Ближе к концу XVIII века стало выясняться, что специально физиогномические идеи Лафатера начинают, с одной стороны, растворяться в общем нравственно-филантропическом воздействии цюрихского проповедника, а потому в качестве идей специальных требуют, с другой стороны, своего дальнейшего продумывания, уточнения и новой, более конкретной проработки, с попытками уже профессионально-медицинского и физиологического их обоснования.

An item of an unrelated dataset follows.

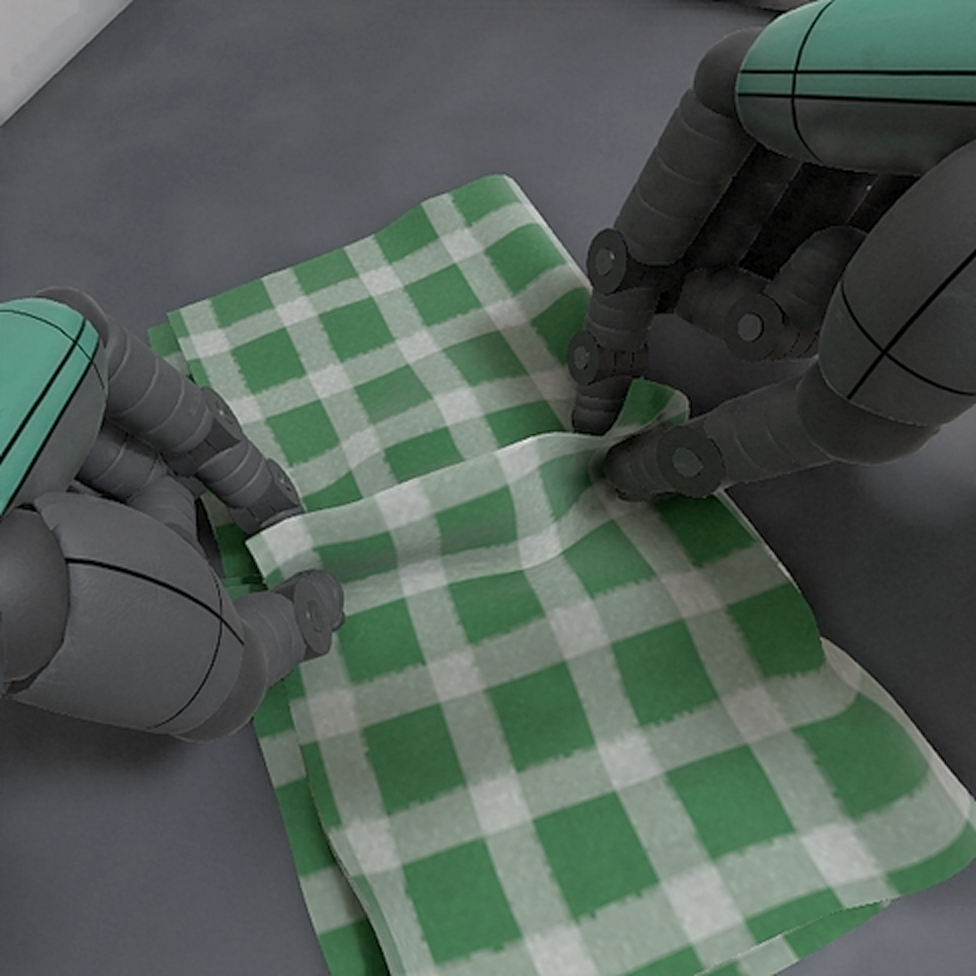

Такое обоснование и пытался дать австрийский врач Франц Йозеф Галль (1758–1828), основатель краниоскопии и френологии — того, что в России в начале XIX века пытались назвать «черепословием». Благодаря бесчисленным демонстрациям своих опытов по всей Европе — предполагалась прямая связь между строением черепа (и мозга) и творческими задатками человека — Ф.Й.Галль пользовался самой широкой известностью по крайней мере до середины века, так что число упоминаний Галля в беллетристических текстах той поры, возможно, еще превышает число отсылок к Лафатеру.
Другим продолжателем Лафатера явился выдающийся врач-натурфилософ, живший в Дрездене, Карл Густав Карус (1789–1869), мысливший универсалистски-широко и прекрасно осведомленный о специальных дисциплинах от анатомии до психологии, его идеи опирались на шеллингианское в своей основе осмысление органической целостности. На такой основе Карус подводил итоги «физиогномическому мышлению целой эпохи» — главным образом в самых поздних своих работах, в частности «Символике человеческой фигуры»[50]. Конечно, Карус оставил далеко позади себя наивные упрощения и гипотезы Лафатера, зато его идеалистический язык был неприемлем для позитивистской науки середины века, а потому всем исходившим от работ Каруса импульсам и подсказкам суждено было крайне медленно и постепенно перерабатываться и усваиваться научно-философской мыслью, неохотно отходившей от стереотипов позитивизма. Между тем представлениям Каруса был присущ продуктивный принцип универсальной морфологии — не только человеческая фигура и человеческий характер, но и природный пейзаж, и произведения искусства — все, «всякое внутреннее и внешнее» измеряется у него «мерой органического единства и физиогномической непротиворечивости», с максимальным учетом положительных данных специальных научных дисциплин, однако, в самом конечном счете, с известной интуитивной неопределенностью в самом основании его символических, вернее символоги-ческих, воззрений на мир.